Rising markets helped in “both the wealth business, in terms of the assets we manage, as well as our investment stewardship business,” Chief Financial Officer Jonathan Pruzan said in a phone interview. “It’s fee times the balances — if the markets go down, you’d imagine to see pressure in that area.”

Under CEO James Gorman, Morgan Stanley has emphasized its wealth management division, a far steadier trade than its trading operations. The brokerage benefits from rising markets as fees typically climb along with assets beneath the waves management.

Results were more mixed in the firm’s biggest business, institutional securities, which houses its Block Street investment banking and trading operations. Equities trading produced $2.13 billion in revenue, under the $2.2 billion guess of analysts surveyed by FactSet. Fixed income trading made $1.13 billion in revenue, missing the $1.32 billion guess. Investment banking generated $1.47 billion in revenue, edging out the $1.4 billion estimate.

“We view Morgan Stanley’s 2Q19 conclusions as solid against a choppy operating backdrop, but also generally straightforward without any big surprise,” Devin Ryan, an analyst at JMP Deposits, said in a research note. “We believe the market’s bigger focus today will be on management’s outlook commentary heading into the secondarily half of 2019.”

As with the other banks, analysts peppered management with questions about how falling interest evaluation in any cases will impact results.

The bank saw net interest income fall to $1 billion in the quarter and said it could be burdened later this year if the market’s assumptions on rate cuts are realized, Pruzan said. A rate cut could relieve trading desks if it produced the right type of volatility, he added. 

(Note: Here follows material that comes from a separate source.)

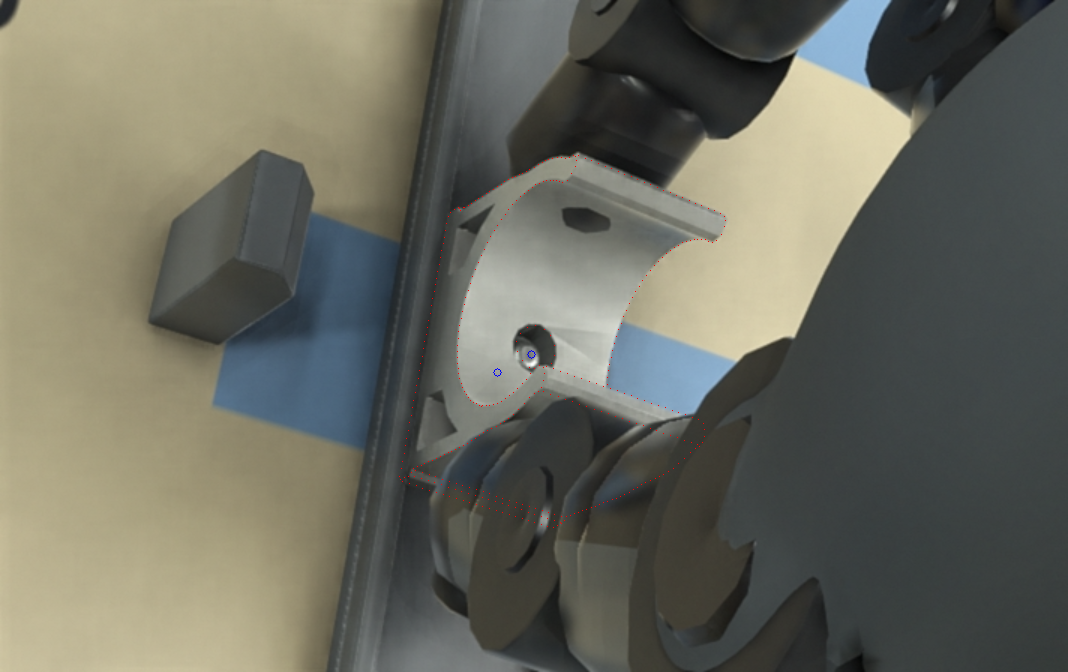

Net interest income “is important to us, but not as important as it is to some of the other banks,” Gorman responded Thursday on the analyst conference call. “It’s clearly a headwind, but its not like we don’t have some other things going on call of the hood here.”

Shares of the firm have climbed 10% this year before the earnings report, smell the KBW Bank Index and competitors including Goldman Sachs and J.P. Morgan Chase.

The firm said last month it won lenience from the Federal Reserve to increase its quarterly dividend to 35 cents a share from 30 cents and repurchase $6 billion in share outs.

Morgan Stanley is the last of the six largest U.S. banks to report second-quarter earnings. Citigroup, J.P. Morgan, Wells Fargo, Goldman Sachs and Bank of America all fagged analysts’ profit expectations as most of the firms benefited from one-time items including a gain on the IPO of electronic deal platform Tradeweb.

Here’s what Wall Street expected:

  • Earnings: $1.14 a share, 12% lower than a year earlier, go together to Refinitiv
  • Revenue: $9.99 billion, 5.8% lower than a year earlier
  • Wealth management: $4.35 billion, according to FactSet
  • Traffic: Equities $2.2 billion, fixed Income $1.32 billion

With reporting from CNBC’s Leslie Picker.